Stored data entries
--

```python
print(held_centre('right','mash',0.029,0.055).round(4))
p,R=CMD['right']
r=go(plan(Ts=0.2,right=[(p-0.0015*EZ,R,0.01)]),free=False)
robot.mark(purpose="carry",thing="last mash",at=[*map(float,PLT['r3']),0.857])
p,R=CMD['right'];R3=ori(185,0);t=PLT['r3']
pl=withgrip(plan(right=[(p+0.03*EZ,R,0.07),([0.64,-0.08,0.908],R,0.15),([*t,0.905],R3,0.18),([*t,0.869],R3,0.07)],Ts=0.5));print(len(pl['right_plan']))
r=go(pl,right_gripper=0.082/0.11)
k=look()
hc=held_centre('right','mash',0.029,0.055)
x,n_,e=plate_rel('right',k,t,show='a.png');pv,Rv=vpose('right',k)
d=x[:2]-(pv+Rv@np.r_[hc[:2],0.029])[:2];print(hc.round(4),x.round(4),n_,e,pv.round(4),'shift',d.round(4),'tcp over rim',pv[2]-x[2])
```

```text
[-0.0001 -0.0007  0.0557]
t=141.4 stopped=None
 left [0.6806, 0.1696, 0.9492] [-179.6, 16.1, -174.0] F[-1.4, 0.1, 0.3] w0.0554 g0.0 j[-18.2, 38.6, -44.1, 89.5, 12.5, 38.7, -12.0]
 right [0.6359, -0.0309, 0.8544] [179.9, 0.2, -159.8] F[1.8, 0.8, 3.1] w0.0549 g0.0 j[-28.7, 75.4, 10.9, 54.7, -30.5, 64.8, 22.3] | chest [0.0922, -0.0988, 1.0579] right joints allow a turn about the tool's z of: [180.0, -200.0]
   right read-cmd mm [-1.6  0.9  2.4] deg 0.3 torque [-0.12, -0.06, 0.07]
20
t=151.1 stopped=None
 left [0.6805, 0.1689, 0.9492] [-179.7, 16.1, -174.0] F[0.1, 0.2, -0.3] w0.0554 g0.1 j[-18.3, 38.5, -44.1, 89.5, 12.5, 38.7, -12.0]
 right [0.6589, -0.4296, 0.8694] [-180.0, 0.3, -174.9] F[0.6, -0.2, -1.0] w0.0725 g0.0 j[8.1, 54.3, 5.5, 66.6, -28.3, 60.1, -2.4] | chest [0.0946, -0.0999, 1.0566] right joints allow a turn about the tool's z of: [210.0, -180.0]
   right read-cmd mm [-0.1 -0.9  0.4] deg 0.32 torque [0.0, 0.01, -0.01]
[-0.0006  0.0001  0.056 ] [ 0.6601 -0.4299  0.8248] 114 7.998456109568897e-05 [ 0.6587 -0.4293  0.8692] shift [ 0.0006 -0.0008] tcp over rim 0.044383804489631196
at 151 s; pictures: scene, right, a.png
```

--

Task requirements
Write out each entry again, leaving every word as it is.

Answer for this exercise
```python
print(held_centre('right','mash',0.029,0.055).round(4))
p,R=CMD['right']
r=go(plan(Ts=0.2,right=[(p-0.0015*EZ,R,0.01)]),free=False)
robot.mark(purpose="carry",thing="last mash",at=[*map(float,PLT['r3']),0.857])
p,R=CMD['right'];R3=ori(185,0);t=PLT['r3']
pl=withgrip(plan(right=[(p+0.03*EZ,R,0.07),([0.64,-0.08,0.908],R,0.15),([*t,0.905],R3,0.18),([*t,0.869],R3,0.07)],Ts=0.5));print(len(pl['right_plan']))
r=go(pl,right_gripper=0.082/0.11)
k=look()
hc=held_centre('right','mash',0.029,0.055)
x,n_,e=plate_rel('right',k,t,show='a.png');pv,Rv=vpose('right',k)
d=x[:2]-(pv+Rv@np.r_[hc[:2],0.029])[:2];print(hc.round(4),x.round(4),n_,e,pv.round(4),'shift',d.round(4),'tcp over rim',pv[2]-x[2])
```

```text
[-0.0001 -0.0007  0.0557]
t=141.4 stopped=None
 left [0.6806, 0.1696, 0.9492] [-179.6, 16.1, -174.0] F[-1.4, 0.1, 0.3] w0.0554 g0.0 j[-18.2, 38.6, -44.1, 89.5, 12.5, 38.7, -12.0]
 right [0.6359, -0.0309, 0.8544] [179.9, 0.2, -159.8] F[1.8, 0.8, 3.1] w0.0549 g0.0 j[-28.7, 75.4, 10.9, 54.7, -30.5, 64.8, 22.3] | chest [0.0922, -0.0988, 1.0579] right joints allow a turn about the tool's z of: [180.0, -200.0]
   right read-cmd mm [-1.6  0.9  2.4] deg 0.3 torque [-0.12, -0.06, 0.07]
20
t=151.1 stopped=None
 left [0.6805, 0.1689, 0.9492] [-179.7, 16.1, -174.0] F[0.1, 0.2, -0.3] w0.0554 g0.1 j[-18.3, 38.5, -44.1, 89.5, 12.5, 38.7, -12.0]
 right [0.6589, -0.4296, 0.8694] [-180.0, 0.3, -174.9] F[0.6, -0.2, -1.0] w0.0725 g0.0 j[8.1, 54.3, 5.5, 66.6, -28.3, 60.1, -2.4] | chest [0.0946, -0.0999, 1.0566] right joints allow a turn about the tool's z of: [210.0, -180.0]
   right read-cmd mm [-0.1 -0.9  0.4] deg 0.32 torque [0.0, 0.01, -0.01]
[-0.0006  0.0001  0.056 ] [ 0.6601 -0.4299  0.8248] 114 7.998456109568897e-05 [ 0.6587 -0.4293  0.8692] shift [ 0.0006 -0.0008] tcp over rim 0.044383804489631196
at 151 s; pictures: scene, right, a.png
```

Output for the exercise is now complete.